More Than One Massacre
Authorities say Mikazz encouraged several violent attacks, including the Sapopemba massacre and three other attempted school massacres in Brazil that were foiled by police. In these cases, teenagers from Minas Gerais, Espírito Santo, and another girl from Sapopemba were found armed with knives. The indictment claims that Mikazz incited all four attacks to raise the profile of his extremist group. He gave detailed instructions to the Sapopemba shooter, including how to position the camera to maximize the visual impact for viewers.
Drop in Attacks
Although Brazil has curbed the rise in physical attacks, it continues to face challenges in dealing with digital threats and content glorifying school attackers. A new study by the Brazilian Public Security Forum, in partnership with data firm Timelens, reveals a 360% increase in social media posts threatening schools between 2021 and 2025. The number of current attacks dropped to five in 2024, compared to 12 in 2023 and 10 in 2022. In all cases, the aggressor was male.
Social Media
The survey confirms an existing concern among experts: hate speech that was once limited to the deep web is now increasingly surfacing on mainstream social media platforms. In 2023, 90% of posts with this type of content were on the deep web. So far in 2025, this share has dropped to 78%, indicating greater public visibility for such extremist content.
Increase in Praise
The study also warns that 2025 may reach a record high in hateful posts targeting students, teachers, and schools. In 2024, there were 105,000 such posts, and by 21 May of this year, 88,000 had already been recorded. The glorification of school attackers is also on the rise: in 2021, during the Realengo massacre, just 0.2% of online comments praised the perpetrator. In 2025, that figure soared to 21%. In Brazil’s most recent school attack, a 14-year-old girl was killed by a classmate in Minas Gerais. Following the incident, 27.1% of social media comments were favorable toward the attacker.
Analysis:
The Sapopemba school shooting and its digital orchestration from abroad expose a growing threat in Brazil: the fusion of real-world violence with online radicalization networks.

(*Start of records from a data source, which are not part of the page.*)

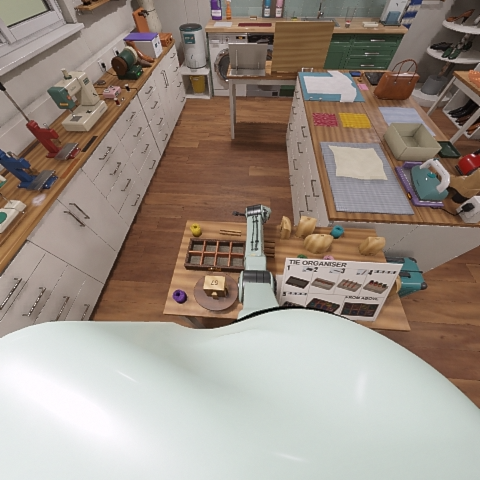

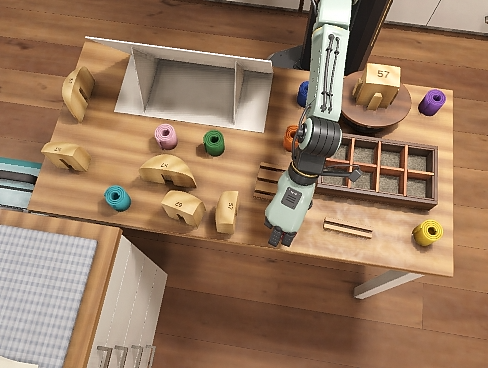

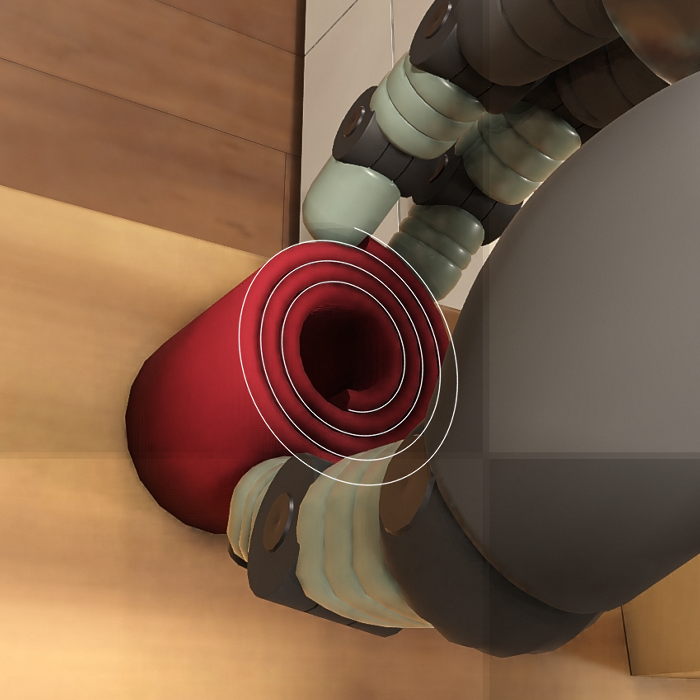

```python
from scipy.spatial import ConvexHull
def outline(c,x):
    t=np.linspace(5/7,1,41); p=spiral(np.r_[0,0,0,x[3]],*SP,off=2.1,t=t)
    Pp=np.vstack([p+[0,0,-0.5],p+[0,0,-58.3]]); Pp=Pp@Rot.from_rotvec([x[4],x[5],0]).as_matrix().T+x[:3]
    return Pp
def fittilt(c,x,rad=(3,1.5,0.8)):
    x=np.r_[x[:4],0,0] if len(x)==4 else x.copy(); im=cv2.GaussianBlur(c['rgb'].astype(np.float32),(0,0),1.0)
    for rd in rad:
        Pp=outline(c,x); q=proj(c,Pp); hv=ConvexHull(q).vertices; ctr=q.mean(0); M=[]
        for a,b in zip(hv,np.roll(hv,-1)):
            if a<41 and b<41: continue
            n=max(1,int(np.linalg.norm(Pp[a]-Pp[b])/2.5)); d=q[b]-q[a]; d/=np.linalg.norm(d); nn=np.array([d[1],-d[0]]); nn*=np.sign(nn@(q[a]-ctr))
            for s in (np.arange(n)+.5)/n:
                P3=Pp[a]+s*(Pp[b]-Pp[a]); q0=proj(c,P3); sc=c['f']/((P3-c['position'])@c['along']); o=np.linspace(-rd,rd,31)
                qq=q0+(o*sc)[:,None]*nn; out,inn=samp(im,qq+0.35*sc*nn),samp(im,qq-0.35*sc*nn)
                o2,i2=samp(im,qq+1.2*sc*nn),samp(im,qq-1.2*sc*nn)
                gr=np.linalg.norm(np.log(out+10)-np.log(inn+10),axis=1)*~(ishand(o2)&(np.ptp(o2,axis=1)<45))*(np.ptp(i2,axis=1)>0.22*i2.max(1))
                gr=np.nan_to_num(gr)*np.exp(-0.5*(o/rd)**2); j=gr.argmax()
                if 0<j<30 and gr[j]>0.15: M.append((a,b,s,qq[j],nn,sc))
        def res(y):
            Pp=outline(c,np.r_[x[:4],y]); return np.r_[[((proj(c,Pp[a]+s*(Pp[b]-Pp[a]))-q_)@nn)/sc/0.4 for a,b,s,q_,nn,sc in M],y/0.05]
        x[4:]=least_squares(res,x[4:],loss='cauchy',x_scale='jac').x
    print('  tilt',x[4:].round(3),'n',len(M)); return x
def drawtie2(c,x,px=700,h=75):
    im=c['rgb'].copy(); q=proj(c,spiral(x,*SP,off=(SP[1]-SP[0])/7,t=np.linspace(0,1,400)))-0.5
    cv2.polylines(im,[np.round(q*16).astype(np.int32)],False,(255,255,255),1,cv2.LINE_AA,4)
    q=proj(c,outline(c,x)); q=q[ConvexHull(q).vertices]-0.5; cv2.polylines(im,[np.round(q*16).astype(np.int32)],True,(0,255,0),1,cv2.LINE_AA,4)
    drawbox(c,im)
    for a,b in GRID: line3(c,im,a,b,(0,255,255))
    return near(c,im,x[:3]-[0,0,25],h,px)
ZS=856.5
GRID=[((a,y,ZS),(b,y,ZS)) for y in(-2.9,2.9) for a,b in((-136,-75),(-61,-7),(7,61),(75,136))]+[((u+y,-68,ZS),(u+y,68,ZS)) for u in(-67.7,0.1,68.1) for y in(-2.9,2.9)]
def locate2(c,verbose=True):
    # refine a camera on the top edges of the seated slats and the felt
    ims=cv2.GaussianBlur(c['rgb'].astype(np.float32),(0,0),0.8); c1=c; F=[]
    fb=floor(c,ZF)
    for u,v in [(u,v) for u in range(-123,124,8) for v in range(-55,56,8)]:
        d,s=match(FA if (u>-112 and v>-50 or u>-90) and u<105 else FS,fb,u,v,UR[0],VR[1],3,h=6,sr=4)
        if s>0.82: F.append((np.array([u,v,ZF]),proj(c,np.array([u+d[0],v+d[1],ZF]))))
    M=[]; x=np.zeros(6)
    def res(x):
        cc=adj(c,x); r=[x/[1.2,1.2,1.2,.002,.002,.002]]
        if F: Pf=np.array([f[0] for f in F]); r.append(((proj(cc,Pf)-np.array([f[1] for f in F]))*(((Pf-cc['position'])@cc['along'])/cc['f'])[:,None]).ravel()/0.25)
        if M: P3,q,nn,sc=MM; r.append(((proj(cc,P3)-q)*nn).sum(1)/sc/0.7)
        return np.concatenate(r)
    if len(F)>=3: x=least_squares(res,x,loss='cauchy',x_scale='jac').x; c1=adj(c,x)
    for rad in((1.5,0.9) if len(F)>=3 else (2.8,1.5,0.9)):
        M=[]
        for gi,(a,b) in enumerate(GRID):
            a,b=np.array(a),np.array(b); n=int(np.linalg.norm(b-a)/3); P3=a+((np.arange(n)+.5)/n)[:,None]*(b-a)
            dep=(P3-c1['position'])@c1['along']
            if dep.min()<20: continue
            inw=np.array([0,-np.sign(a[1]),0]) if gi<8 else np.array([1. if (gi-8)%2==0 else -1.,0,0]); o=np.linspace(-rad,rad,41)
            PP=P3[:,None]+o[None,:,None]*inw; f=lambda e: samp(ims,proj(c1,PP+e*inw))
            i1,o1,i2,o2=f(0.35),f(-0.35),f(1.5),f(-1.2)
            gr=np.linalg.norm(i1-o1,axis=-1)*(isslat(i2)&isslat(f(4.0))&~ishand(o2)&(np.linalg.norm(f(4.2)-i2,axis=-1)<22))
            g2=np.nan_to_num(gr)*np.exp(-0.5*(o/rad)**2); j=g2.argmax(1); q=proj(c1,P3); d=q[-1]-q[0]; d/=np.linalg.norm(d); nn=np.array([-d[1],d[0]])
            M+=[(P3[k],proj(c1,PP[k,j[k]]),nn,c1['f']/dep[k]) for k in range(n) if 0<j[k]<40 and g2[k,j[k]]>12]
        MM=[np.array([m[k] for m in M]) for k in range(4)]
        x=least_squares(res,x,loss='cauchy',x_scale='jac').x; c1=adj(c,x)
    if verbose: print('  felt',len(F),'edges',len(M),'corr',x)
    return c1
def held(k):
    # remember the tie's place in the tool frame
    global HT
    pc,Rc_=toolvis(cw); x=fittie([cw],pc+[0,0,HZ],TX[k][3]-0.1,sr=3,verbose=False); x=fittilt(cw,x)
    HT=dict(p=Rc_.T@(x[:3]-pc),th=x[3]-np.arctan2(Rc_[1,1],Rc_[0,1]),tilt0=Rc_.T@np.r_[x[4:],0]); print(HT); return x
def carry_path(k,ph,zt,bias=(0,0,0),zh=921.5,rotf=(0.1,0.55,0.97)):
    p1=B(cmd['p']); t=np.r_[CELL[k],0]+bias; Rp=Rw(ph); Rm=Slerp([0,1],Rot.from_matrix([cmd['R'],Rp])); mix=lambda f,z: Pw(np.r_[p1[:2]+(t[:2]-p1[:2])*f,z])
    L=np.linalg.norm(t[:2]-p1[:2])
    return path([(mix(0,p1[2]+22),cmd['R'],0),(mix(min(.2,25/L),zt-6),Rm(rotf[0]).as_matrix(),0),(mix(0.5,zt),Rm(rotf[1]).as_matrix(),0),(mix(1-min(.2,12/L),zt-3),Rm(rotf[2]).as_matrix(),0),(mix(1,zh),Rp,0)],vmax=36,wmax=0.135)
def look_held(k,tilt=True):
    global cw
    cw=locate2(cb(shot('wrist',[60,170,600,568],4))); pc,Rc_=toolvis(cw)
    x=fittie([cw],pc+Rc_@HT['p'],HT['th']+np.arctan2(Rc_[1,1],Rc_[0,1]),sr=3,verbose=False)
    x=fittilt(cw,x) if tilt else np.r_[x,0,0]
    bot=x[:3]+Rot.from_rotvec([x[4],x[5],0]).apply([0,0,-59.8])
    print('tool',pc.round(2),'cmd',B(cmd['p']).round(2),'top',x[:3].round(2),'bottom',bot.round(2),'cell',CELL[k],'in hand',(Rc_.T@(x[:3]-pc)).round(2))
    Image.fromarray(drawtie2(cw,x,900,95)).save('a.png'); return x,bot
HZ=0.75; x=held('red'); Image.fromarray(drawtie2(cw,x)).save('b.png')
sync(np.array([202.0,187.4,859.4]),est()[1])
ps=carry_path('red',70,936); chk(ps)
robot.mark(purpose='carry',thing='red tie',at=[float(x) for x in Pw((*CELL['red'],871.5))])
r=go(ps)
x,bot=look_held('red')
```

While the drop in physical school attacks suggests some success in prevention, the explosive growth of online threats and the normalization of hate speech among youth point to a shifting and deeply rooted problem.
What is most concerning is how extremist groups are evolving into digital communities that provide social reinforcement, instructions, and even live broadcasts of violent acts. The case of “Mikazz” and its influence over multiple foiled attacks in Brazil shows how quickly these ideologies spread and how effectively they recruit and manipulate vulnerable adolescents.